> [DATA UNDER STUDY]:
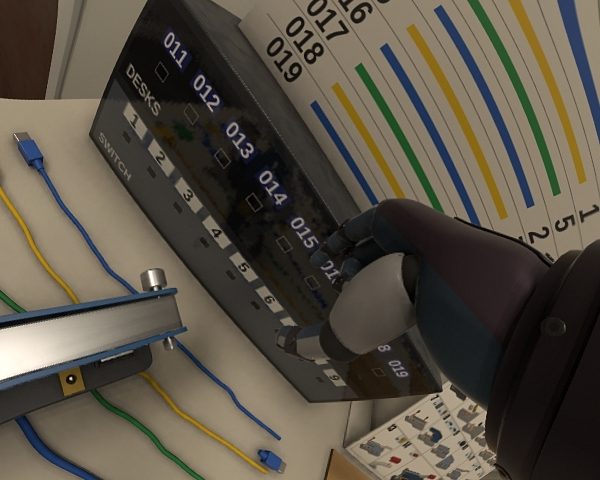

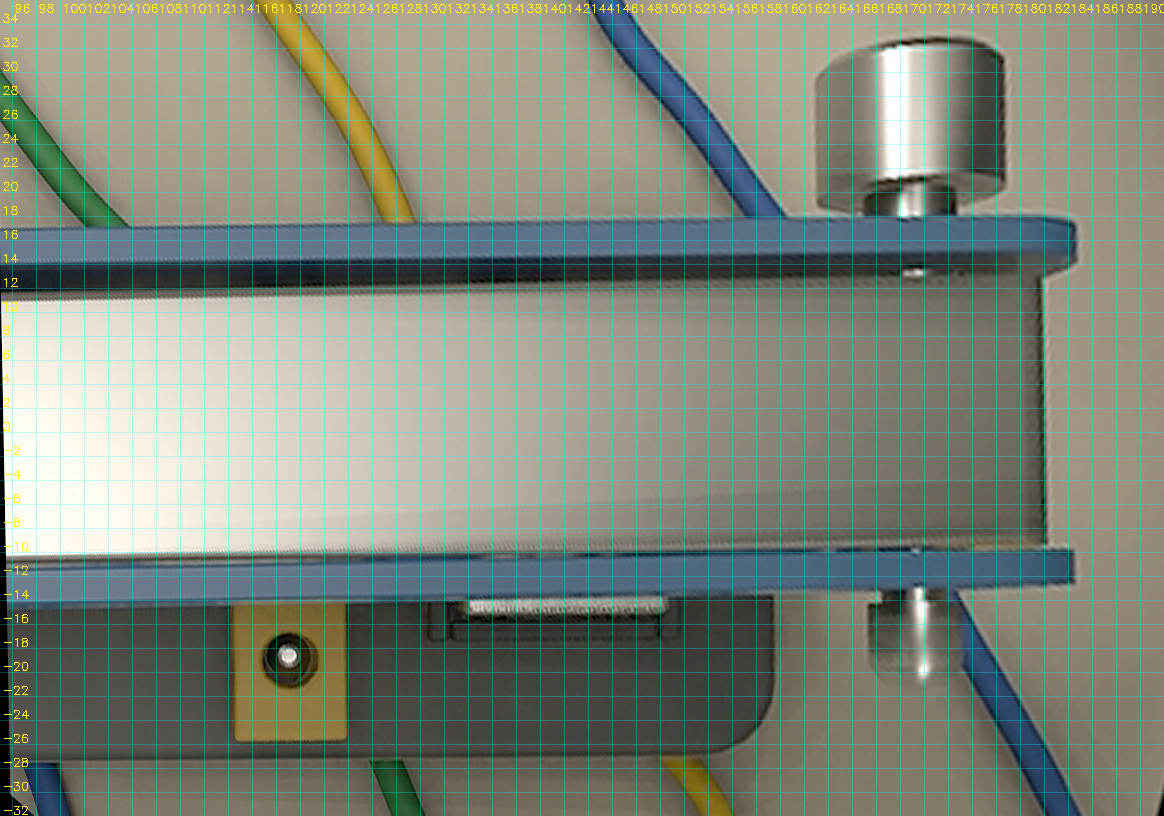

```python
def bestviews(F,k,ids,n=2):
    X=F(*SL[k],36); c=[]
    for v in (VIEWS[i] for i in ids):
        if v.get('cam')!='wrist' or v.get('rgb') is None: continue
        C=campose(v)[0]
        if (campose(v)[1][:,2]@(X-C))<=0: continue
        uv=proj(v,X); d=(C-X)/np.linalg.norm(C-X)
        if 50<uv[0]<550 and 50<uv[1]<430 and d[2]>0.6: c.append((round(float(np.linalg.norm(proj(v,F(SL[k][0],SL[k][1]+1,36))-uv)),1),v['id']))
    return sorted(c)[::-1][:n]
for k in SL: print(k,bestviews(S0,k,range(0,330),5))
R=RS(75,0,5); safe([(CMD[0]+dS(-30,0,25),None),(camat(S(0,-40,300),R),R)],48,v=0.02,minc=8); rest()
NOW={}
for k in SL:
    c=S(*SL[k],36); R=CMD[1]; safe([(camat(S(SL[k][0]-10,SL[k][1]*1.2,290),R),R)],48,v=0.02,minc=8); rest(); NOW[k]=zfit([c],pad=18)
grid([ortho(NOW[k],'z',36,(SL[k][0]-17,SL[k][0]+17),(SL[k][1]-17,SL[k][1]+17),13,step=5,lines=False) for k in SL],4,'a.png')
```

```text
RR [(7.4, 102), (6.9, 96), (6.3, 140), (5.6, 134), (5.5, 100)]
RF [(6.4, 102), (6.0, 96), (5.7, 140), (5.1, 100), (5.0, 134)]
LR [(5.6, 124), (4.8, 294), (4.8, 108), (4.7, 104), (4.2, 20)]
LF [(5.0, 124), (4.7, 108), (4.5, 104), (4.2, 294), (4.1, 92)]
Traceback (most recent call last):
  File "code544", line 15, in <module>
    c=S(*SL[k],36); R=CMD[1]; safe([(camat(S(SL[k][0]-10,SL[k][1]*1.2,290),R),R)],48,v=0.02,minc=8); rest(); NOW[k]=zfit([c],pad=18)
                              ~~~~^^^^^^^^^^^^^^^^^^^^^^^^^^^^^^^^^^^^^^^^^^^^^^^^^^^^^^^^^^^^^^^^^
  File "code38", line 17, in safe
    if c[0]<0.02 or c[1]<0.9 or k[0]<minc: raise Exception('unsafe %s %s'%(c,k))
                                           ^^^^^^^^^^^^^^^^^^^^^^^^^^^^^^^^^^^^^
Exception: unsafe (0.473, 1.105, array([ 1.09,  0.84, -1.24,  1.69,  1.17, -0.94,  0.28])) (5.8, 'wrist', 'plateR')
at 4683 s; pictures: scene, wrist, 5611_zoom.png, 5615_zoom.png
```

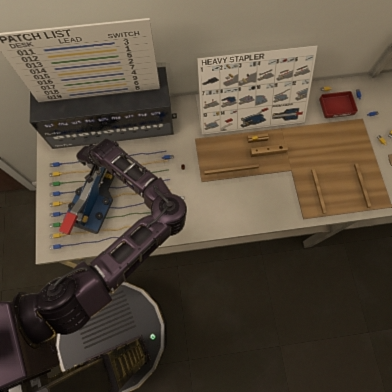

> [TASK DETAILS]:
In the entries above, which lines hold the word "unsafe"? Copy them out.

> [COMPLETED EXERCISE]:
    if c[0]<0.02 or c[1]<0.9 or k[0]<minc: raise Exception('unsafe %s %s'%(c,k))
Exception: unsafe (0.473, 1.105, array([ 1.09,  0.84, -1.24,  1.69,  1.17, -0.94,  0.28])) (5.8, 'wrist', 'plateR')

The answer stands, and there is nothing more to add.